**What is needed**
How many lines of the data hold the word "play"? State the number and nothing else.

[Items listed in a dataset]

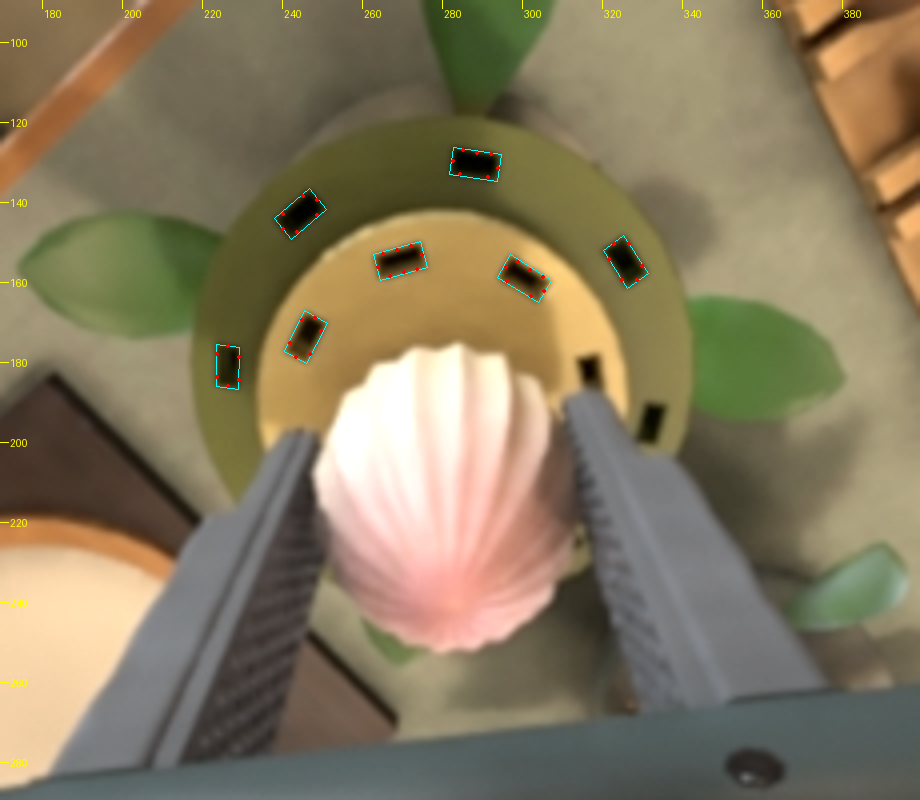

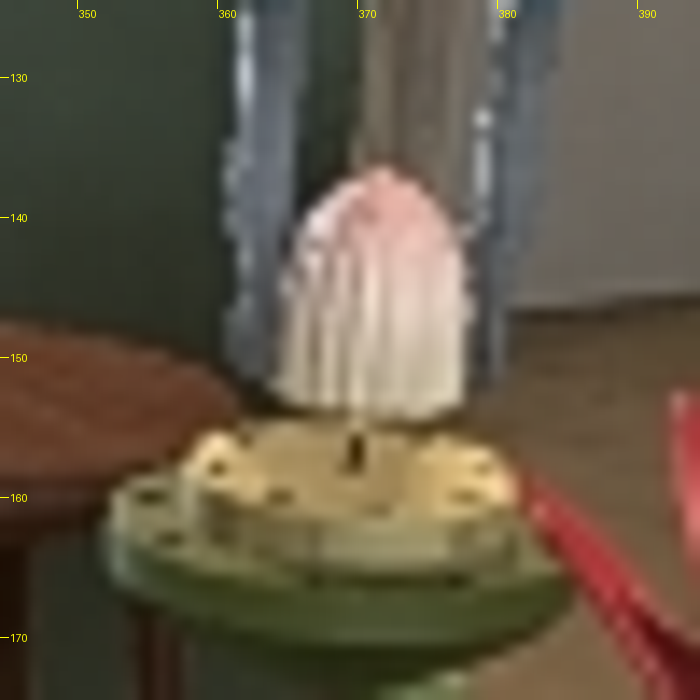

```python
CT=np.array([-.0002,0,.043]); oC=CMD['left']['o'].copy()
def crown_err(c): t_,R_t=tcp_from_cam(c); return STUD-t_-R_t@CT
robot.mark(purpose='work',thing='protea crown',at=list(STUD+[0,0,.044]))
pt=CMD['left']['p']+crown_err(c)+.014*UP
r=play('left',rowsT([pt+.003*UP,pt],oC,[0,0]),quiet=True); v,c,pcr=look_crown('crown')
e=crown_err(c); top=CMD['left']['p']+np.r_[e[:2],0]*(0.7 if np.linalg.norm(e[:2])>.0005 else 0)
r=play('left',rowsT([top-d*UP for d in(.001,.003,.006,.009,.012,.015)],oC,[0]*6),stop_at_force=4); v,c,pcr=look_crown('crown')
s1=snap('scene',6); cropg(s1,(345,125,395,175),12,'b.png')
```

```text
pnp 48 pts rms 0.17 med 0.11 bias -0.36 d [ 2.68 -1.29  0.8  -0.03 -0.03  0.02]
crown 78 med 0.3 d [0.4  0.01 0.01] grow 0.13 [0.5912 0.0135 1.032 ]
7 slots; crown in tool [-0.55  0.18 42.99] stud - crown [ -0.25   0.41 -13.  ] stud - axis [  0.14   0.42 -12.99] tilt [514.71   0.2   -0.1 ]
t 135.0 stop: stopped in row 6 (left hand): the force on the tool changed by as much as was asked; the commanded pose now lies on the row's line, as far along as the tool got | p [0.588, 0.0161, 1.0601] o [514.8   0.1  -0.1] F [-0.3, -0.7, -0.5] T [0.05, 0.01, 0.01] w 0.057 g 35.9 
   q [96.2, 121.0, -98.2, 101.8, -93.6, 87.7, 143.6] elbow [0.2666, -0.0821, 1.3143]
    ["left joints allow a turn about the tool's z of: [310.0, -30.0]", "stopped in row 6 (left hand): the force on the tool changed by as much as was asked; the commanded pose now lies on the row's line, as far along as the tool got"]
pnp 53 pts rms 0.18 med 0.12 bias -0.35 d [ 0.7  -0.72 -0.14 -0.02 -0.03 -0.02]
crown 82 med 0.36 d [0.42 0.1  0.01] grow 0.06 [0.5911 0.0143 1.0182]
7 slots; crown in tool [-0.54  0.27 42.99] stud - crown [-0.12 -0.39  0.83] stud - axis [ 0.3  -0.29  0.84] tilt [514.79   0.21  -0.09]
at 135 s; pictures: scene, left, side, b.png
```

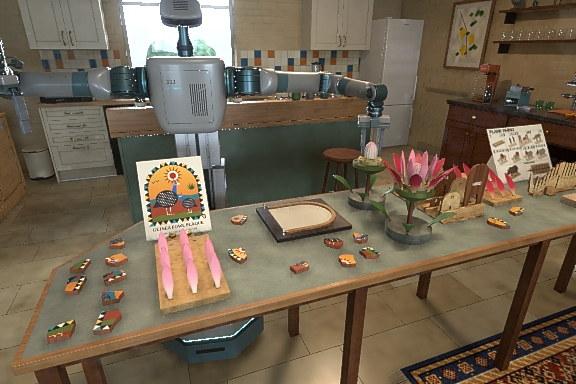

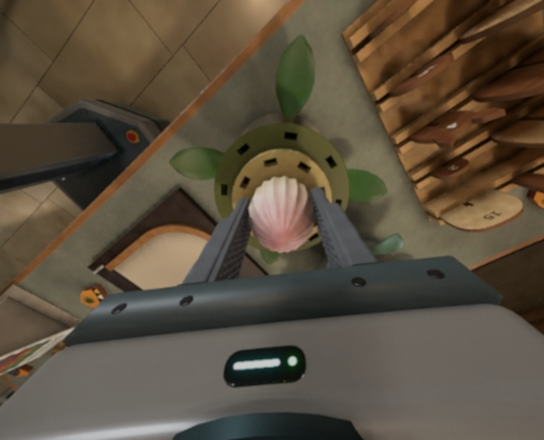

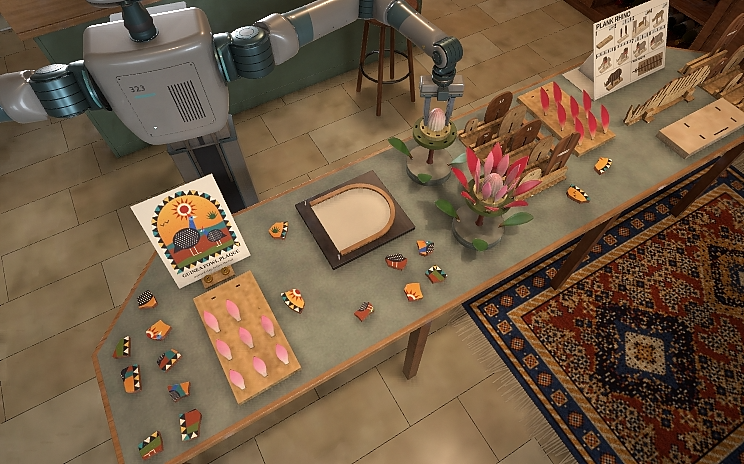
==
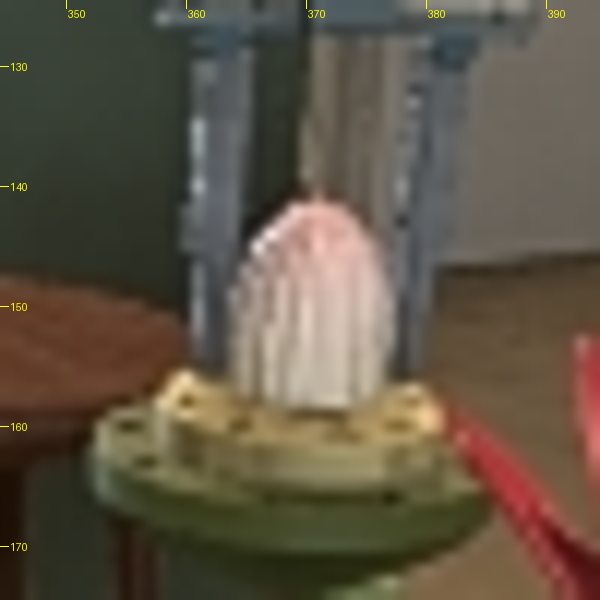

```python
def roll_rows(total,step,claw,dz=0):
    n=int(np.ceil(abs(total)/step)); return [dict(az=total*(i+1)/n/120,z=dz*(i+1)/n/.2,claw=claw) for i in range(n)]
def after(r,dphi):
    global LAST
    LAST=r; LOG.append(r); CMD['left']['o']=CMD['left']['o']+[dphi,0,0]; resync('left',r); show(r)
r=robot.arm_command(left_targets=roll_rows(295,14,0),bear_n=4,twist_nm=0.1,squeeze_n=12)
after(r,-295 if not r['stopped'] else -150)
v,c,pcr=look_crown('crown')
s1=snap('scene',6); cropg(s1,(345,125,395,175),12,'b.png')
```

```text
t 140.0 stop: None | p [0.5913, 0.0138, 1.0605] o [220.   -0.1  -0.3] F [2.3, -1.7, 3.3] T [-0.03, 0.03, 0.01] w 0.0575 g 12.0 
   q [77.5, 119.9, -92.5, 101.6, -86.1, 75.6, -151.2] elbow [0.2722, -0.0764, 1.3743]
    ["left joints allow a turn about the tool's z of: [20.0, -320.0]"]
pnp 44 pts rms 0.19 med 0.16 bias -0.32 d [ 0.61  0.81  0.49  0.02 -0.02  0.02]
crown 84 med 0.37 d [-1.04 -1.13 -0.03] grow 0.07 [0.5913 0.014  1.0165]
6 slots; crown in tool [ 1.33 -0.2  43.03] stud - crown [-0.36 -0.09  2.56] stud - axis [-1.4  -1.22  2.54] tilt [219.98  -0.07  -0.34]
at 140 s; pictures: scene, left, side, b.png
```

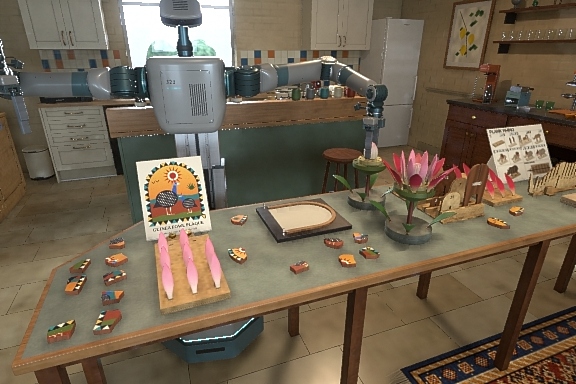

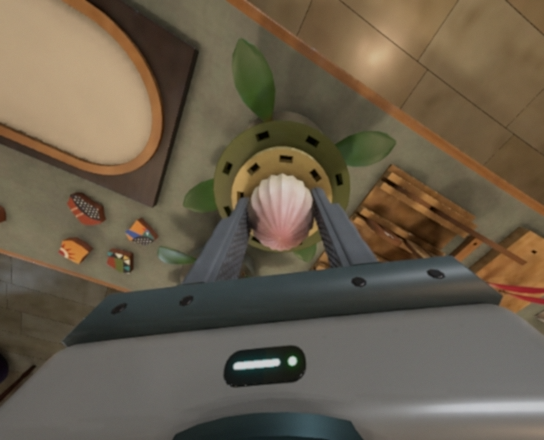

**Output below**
2